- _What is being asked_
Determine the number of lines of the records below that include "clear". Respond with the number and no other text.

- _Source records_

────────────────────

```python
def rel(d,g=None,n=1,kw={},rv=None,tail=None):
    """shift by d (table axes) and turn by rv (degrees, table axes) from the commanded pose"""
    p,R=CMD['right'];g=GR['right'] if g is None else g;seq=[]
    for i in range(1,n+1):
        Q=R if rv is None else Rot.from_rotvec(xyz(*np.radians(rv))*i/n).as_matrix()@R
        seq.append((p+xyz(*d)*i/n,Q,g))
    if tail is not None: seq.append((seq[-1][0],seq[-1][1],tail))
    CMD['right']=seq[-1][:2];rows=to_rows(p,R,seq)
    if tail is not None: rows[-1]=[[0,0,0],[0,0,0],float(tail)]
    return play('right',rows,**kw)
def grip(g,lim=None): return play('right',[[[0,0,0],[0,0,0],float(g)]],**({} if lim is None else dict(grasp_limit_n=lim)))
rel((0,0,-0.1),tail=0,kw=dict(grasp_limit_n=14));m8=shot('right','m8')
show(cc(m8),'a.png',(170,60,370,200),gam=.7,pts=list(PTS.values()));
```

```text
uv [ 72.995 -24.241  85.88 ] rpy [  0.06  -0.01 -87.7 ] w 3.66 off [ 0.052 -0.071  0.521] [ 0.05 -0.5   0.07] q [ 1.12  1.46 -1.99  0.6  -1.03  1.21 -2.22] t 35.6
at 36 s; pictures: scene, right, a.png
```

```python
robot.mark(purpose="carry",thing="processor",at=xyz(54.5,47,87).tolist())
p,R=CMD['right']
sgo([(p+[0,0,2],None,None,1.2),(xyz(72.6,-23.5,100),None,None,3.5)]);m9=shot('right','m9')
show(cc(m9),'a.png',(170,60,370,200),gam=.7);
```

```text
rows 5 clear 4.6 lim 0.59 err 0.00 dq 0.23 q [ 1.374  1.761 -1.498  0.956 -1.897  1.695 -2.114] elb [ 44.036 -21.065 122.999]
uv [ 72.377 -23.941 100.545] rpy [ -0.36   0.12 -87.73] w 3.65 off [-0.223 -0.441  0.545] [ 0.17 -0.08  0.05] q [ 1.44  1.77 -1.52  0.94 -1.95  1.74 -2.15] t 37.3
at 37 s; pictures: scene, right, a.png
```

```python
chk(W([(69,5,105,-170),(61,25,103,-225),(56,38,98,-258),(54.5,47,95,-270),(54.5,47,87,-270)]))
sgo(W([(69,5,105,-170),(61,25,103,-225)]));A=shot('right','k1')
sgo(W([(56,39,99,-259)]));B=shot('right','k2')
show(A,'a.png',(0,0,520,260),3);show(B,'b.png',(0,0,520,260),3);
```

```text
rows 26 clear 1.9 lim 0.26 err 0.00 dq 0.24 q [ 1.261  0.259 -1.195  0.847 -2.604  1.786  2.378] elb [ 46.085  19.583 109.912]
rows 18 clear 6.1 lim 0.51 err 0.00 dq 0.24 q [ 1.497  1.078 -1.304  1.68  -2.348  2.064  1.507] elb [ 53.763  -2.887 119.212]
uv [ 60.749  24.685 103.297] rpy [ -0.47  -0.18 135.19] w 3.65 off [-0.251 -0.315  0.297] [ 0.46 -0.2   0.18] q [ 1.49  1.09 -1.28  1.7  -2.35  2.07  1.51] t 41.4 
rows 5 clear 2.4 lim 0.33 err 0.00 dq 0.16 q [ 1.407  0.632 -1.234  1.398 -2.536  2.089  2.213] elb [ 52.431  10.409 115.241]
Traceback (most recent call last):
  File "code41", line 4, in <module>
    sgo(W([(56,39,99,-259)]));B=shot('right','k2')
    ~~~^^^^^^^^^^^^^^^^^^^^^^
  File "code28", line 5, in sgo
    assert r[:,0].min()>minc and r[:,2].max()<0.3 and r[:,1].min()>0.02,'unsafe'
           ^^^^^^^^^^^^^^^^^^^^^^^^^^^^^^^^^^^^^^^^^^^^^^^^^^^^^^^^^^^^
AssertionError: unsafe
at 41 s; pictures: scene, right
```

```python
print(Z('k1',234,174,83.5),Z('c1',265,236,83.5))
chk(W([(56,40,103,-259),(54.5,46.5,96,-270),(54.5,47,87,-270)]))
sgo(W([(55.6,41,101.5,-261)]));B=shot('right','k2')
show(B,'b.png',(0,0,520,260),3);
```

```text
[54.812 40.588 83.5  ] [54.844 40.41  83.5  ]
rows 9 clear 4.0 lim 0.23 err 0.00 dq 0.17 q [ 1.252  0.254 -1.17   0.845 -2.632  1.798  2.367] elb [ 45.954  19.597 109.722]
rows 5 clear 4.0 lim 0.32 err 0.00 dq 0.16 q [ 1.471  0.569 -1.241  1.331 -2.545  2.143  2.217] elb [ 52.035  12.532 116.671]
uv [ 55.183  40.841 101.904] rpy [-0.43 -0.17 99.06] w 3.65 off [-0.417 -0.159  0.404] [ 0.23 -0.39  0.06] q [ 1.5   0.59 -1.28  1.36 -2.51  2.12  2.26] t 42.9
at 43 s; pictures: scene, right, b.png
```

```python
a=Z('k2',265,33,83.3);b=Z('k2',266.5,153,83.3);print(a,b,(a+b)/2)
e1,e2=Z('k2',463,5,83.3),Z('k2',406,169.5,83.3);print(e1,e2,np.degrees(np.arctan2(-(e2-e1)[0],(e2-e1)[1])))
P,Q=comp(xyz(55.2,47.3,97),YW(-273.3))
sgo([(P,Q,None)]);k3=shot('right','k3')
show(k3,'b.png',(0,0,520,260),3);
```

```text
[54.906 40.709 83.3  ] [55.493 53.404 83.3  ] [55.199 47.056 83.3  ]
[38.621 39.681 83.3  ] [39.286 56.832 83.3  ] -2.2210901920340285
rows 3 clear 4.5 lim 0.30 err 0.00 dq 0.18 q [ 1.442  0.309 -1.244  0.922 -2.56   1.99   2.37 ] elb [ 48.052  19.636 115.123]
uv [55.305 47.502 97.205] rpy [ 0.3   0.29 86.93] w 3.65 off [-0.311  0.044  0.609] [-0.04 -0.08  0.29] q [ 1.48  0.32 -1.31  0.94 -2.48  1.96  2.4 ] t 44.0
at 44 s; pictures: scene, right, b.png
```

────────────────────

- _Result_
7